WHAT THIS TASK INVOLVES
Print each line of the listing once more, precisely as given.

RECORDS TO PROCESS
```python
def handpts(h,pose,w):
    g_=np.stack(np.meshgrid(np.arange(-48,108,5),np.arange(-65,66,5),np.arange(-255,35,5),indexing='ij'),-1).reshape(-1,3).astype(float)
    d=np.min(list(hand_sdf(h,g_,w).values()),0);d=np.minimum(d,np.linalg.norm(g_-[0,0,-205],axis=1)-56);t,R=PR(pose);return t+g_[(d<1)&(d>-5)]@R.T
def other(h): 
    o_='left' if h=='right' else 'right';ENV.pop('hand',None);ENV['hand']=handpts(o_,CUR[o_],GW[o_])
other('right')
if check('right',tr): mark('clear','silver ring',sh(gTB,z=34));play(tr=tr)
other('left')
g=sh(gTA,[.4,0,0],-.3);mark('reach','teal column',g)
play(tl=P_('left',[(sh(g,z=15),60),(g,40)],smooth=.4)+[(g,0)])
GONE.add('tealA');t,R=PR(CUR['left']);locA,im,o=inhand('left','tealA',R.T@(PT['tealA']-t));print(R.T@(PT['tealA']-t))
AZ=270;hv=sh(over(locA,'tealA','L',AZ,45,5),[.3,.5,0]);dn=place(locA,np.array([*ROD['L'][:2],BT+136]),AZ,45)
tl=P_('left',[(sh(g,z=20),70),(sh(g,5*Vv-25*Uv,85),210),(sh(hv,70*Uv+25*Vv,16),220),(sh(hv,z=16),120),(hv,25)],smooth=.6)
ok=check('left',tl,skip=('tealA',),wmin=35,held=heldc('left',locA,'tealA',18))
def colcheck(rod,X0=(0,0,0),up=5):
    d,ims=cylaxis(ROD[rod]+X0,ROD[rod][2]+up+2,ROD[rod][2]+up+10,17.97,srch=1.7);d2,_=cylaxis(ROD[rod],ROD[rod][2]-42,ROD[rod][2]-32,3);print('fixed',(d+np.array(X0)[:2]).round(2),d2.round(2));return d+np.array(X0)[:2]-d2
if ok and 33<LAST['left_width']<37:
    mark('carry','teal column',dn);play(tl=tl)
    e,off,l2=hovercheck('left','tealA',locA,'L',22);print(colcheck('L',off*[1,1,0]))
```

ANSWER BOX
```python
def handpts(h,pose,w):
    g_=np.stack(np.meshgrid(np.arange(-48,108,5),np.arange(-65,66,5),np.arange(-255,35,5),indexing='ij'),-1).reshape(-1,3).astype(float)
    d=np.min(list(hand_sdf(h,g_,w).values()),0);d=np.minimum(d,np.linalg.norm(g_-[0,0,-205],axis=1)-56);t,R=PR(pose);return t+g_[(d<1)&(d>-5)]@R.T
def other(h): 
    o_='left' if h=='right' else 'right';ENV.pop('hand',None);ENV['hand']=handpts(o_,CUR[o_],GW[o_])
other('right')
if check('right',tr): mark('clear','silver ring',sh(gTB,z=34));play(tr=tr)
other('left')
g=sh(gTA,[.4,0,0],-.3);mark('reach','teal column',g)
play(tl=P_('left',[(sh(g,z=15),60),(g,40)],smooth=.4)+[(g,0)])
GONE.add('tealA');t,R=PR(CUR['left']);locA,im,o=inhand('left','tealA',R.T@(PT['tealA']-t));print(R.T@(PT['tealA']-t))
AZ=270;hv=sh(over(locA,'tealA','L',AZ,45,5),[.3,.5,0]);dn=place(locA,np.array([*ROD['L'][:2],BT+136]),AZ,45)
tl=P_('left',[(sh(g,z=20),70),(sh(g,5*Vv-25*Uv,85),210),(sh(hv,70*Uv+25*Vv,16),220),(sh(hv,z=16),120),(hv,25)],smooth=.6)
ok=check('left',tl,skip=('tealA',),wmin=35,held=heldc('left',locA,'tealA',18))
def colcheck(rod,X0=(0,0,0),up=5):
    d,ims=cylaxis(ROD[rod]+X0,ROD[rod][2]+up+2,ROD[rod][2]+up+10,17.97,srch=1.7);d2,_=cylaxis(ROD[rod],ROD[rod][2]-42,ROD[rod][2]-32,3);print('fixed',(d+np.array(X0)[:2]).round(2),d2.round(2));return d+np.array(X0)[:2]-d2
if ok and 33<LAST['left_width']<37:
    mark('carry','teal column',dn);play(tl=tl)
    e,off,l2=hovercheck('left','tealA',locA,'L',22);print(colcheck('L',off*[1,1,0]))
```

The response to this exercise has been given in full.